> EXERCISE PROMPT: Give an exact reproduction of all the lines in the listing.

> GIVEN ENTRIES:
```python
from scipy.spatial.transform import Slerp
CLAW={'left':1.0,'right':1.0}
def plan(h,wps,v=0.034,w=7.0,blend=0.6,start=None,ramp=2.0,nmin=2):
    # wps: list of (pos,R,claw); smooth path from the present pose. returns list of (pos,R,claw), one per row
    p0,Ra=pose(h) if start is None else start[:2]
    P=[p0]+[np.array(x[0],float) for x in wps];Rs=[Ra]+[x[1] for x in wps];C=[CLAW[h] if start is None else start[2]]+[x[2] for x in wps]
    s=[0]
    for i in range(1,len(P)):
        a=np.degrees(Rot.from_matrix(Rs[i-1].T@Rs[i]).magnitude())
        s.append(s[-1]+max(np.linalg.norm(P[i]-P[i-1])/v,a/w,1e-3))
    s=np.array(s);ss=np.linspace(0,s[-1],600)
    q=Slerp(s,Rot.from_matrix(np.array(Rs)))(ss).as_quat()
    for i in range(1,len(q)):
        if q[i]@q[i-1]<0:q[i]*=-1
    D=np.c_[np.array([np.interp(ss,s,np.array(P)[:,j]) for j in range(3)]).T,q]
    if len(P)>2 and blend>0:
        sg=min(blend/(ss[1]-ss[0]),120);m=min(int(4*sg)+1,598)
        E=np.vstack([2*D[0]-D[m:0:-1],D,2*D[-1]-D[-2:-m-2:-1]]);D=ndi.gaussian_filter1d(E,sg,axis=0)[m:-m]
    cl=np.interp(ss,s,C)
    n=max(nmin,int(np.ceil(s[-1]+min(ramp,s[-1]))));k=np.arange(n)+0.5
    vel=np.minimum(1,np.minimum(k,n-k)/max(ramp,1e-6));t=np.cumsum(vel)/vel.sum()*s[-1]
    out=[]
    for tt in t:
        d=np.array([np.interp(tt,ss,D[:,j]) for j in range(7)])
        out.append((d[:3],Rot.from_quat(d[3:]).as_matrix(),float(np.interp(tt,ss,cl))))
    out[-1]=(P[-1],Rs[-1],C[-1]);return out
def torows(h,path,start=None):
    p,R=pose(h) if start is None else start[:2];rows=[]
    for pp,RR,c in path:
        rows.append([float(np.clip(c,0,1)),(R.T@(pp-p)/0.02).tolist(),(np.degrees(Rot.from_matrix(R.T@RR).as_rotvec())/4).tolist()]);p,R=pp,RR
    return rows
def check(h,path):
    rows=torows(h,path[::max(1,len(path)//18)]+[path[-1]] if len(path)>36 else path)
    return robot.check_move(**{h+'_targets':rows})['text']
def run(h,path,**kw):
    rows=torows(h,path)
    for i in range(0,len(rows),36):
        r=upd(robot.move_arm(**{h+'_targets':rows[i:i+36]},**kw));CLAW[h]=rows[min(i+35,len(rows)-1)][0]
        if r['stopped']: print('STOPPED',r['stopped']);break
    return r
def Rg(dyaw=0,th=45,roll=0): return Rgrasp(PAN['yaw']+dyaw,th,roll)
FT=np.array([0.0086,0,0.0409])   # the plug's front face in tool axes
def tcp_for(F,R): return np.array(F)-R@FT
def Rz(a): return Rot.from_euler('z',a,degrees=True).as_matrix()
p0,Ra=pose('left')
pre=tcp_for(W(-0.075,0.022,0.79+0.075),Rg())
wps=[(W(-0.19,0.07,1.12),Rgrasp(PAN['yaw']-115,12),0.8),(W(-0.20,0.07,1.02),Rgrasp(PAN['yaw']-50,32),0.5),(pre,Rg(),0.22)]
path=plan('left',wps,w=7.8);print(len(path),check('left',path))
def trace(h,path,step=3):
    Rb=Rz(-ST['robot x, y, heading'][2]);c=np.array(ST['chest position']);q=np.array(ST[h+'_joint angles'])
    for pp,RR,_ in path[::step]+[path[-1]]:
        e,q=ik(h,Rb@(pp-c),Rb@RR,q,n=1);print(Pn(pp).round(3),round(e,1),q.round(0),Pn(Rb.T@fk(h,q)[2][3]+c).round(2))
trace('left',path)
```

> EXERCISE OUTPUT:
```python
from scipy.spatial.transform import Slerp
CLAW={'left':1.0,'right':1.0}
def plan(h,wps,v=0.034,w=7.0,blend=0.6,start=None,ramp=2.0,nmin=2):
    # wps: list of (pos,R,claw); smooth path from the present pose. returns list of (pos,R,claw), one per row
    p0,Ra=pose(h) if start is None else start[:2]
    P=[p0]+[np.array(x[0],float) for x in wps];Rs=[Ra]+[x[1] for x in wps];C=[CLAW[h] if start is None else start[2]]+[x[2] for x in wps]
    s=[0]
    for i in range(1,len(P)):
        a=np.degrees(Rot.from_matrix(Rs[i-1].T@Rs[i]).magnitude())
        s.append(s[-1]+max(np.linalg.norm(P[i]-P[i-1])/v,a/w,1e-3))
    s=np.array(s);ss=np.linspace(0,s[-1],600)
    q=Slerp(s,Rot.from_matrix(np.array(Rs)))(ss).as_quat()
    for i in range(1,len(q)):
        if q[i]@q[i-1]<0:q[i]*=-1
    D=np.c_[np.array([np.interp(ss,s,np.array(P)[:,j]) for j in range(3)]).T,q]
    if len(P)>2 and blend>0:
        sg=min(blend/(ss[1]-ss[0]),120);m=min(int(4*sg)+1,598)
        E=np.vstack([2*D[0]-D[m:0:-1],D,2*D[-1]-D[-2:-m-2:-1]]);D=ndi.gaussian_filter1d(E,sg,axis=0)[m:-m]
    cl=np.interp(ss,s,C)
    n=max(nmin,int(np.ceil(s[-1]+min(ramp,s[-1]))));k=np.arange(n)+0.5
    vel=np.minimum(1,np.minimum(k,n-k)/max(ramp,1e-6));t=np.cumsum(vel)/vel.sum()*s[-1]
    out=[]
    for tt in t:
        d=np.array([np.interp(tt,ss,D[:,j]) for j in range(7)])
        out.append((d[:3],Rot.from_quat(d[3:]).as_matrix(),float(np.interp(tt,ss,cl))))
    out[-1]=(P[-1],Rs[-1],C[-1]);return out
def torows(h,path,start=None):
    p,R=pose(h) if start is None else start[:2];rows=[]
    for pp,RR,c in path:
        rows.append([float(np.clip(c,0,1)),(R.T@(pp-p)/0.02).tolist(),(np.degrees(Rot.from_matrix(R.T@RR).as_rotvec())/4).tolist()]);p,R=pp,RR
    return rows
def check(h,path):
    rows=torows(h,path[::max(1,len(path)//18)]+[path[-1]] if len(path)>36 else path)
    return robot.check_move(**{h+'_targets':rows})['text']
def run(h,path,**kw):
    rows=torows(h,path)
    for i in range(0,len(rows),36):
        r=upd(robot.move_arm(**{h+'_targets':rows[i:i+36]},**kw));CLAW[h]=rows[min(i+35,len(rows)-1)][0]
        if r['stopped']: print('STOPPED',r['stopped']);break
    return r
def Rg(dyaw=0,th=45,roll=0): return Rgrasp(PAN['yaw']+dyaw,th,roll)
FT=np.array([0.0086,0,0.0409])   # the plug's front face in tool axes
def tcp_for(F,R): return np.array(F)-R@FT
def Rz(a): return Rot.from_euler('z',a,degrees=True).as_matrix()
p0,Ra=pose('left')
pre=tcp_for(W(-0.075,0.022,0.79+0.075),Rg())
wps=[(W(-0.19,0.07,1.12),Rgrasp(PAN['yaw']-115,12),0.8),(W(-0.20,0.07,1.02),Rgrasp(PAN['yaw']-50,32),0.5),(pre,Rg(),0.22)]
path=plan('left',wps,w=7.8);print(len(path),check('left',path))
def trace(h,path,step=3):
    Rb=Rz(-ST['robot x, y, heading'][2]);c=np.array(ST['chest position']);q=np.array(ST[h+'_joint angles'])
    for pp,RR,_ in path[::step]+[path[-1]]:
        e,q=ik(h,Rb@(pp-c),Rb@RR,q,n=1);print(Pn(pp).round(3),round(e,1),q.round(0),Pn(Rb.T@fk(h,q)[2][3]+c).round(2))
trace('left',path)
```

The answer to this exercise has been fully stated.